This past week the 3000m steeplechase became a national talking point thanks to the almighty efforts of Genevieve LaCaze. The majority of discussion centred on the proverbial clearing of red tape, but the way 22-year-old LaCaze cleared the real hurdles deserves as much of a spotlight.

It was a tale of two races five crucial days apart as LaCaze chased the magic Olympic A standard time of 9:43.00.

On June 8 LaCaze ran for her US College team the Florida Gators and bettered her personal best time by five seconds. She ran 9:50.25 to finish second in what she thought was her final dash at Olympic qualification. The Olympic dream appeared over as she fell two seconds outside even the Olympic B standard of 9:48.00.

“In my mind I’ve had those splits engrained in there since the start of the season,” she said after the race.

“I thought we’d gain that time back, and we gained some time back but we couldn’t do it.”

The girl that claims she is a “Gator for life” was disappointed despite finishing a valiant second.

“Any other year that I’ve run here in college I would have given up or I would have been happy with second place and said ‘hey, good on you Gen!’“

But missing the Olympic qualifier made the pain worse and LaCaze collapsed over the line. Then she saw her dad, Tony who had flown over from Australia as a surprise. LaCaze had booked him in to a ‘Motel 6’ at the last minute. Seeing him gave her some perspective.

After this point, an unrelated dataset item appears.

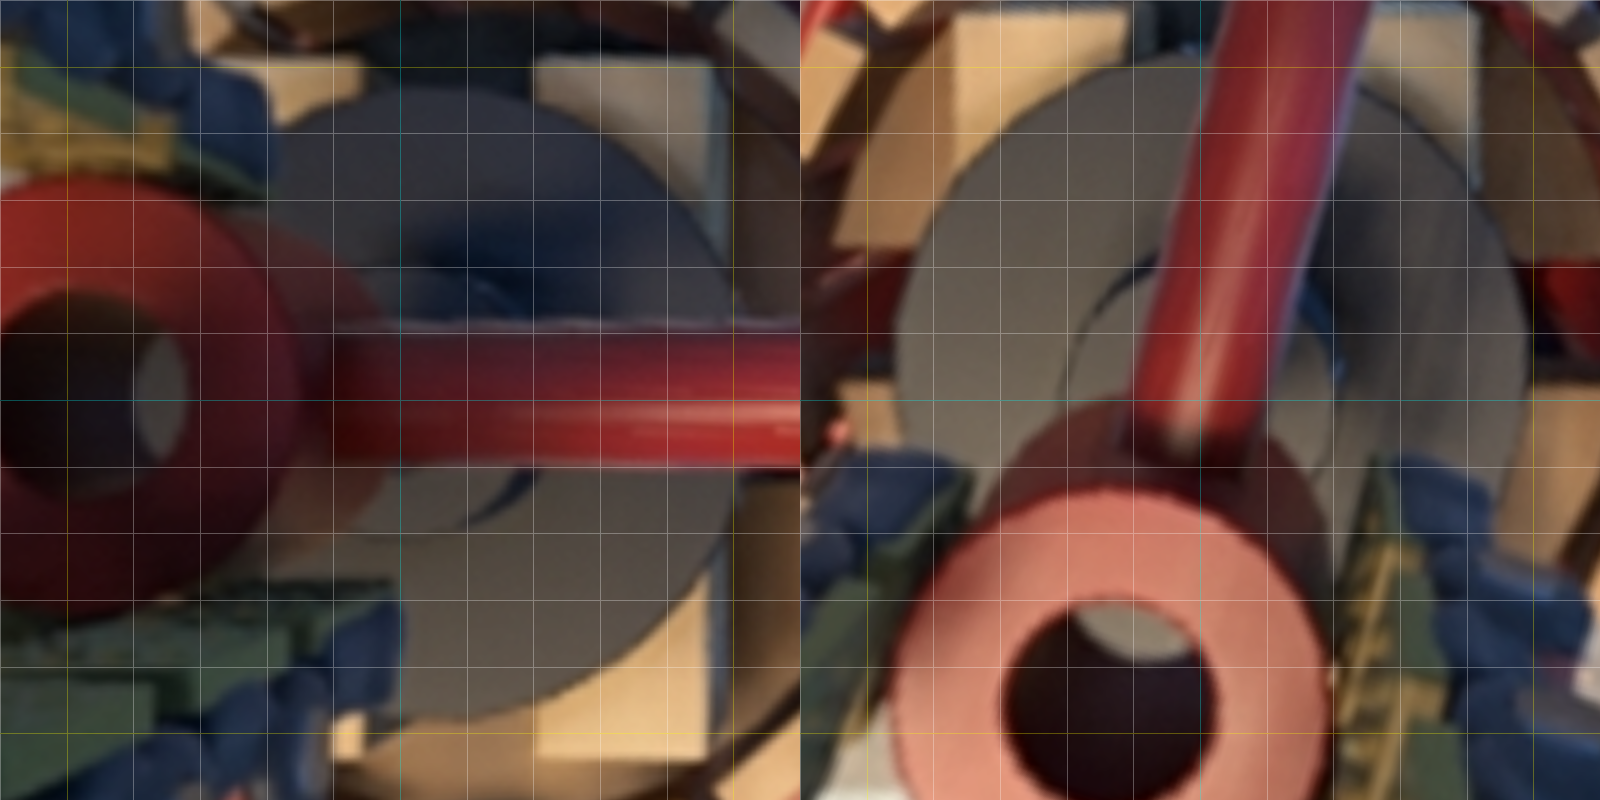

“I’ve made so many people proud here that love me and believe in me- friends, family, everything, so I can’t ask for anything more. I’ve got to stand up and put my head up and realise I’ve accomplished so much more than I thought I could this year,” she said at the time.

In a stunning post-race revelation LaCaze said: “Now I just have to look to the future and realise that there is a future in running for me. I don’t want to hang my spikes up yet. I’m not ready to yet, I’m going to keep going.”

Five days later on June 13 LaCaze recorded a time of 9:41.15 to win the American Milers Meet in Indianapolis. Not only was it two seconds better than the 9:43.00 Olympic A standard set by the IAAF, but it was a ridiculous nine second personal best.

The Athletics Australia deadline passed in between on June 11, but LaCaze was granted a reprieve yesterday when Athletics Australia extended their qualification period to 22 June.

It marked a huge win for LaCaze and other Australians trying to qualify at the death such as Olympic middle-distance runners Tamsyn Manou (nee Lewis) and Lachlan Renshaw and long jumper Fabrice Lapierre.

Dad Tony broke the news to LaCaze in a text message saying three simple words: "Gen, you're in."

He wrote on her facebook wall “When you wake up in the morning, you'll wake up an Olympian.”

An overwhelmed LaCaze tweeted with excitement to over 1000 of her new followers.

“Thank you to everyone. Words can’t express how thankful I am. BEST DAY EVER… I will show the world I am meant to be there! Green & Gold all the way!” she tweeted.

From the start, a vocal social media base was behind LaCaze. Australian athletes across the Olympic sports jumped on the twitter hash-tag #letlacazego and her facebook supporters group gained momentum. Some even questioned whether LaCaze was the first athlete to be added to the Olympic Team through the power of social media. 

True, the support was almighty, but LaCaze’s rapid improvement on the track is just as inspiring.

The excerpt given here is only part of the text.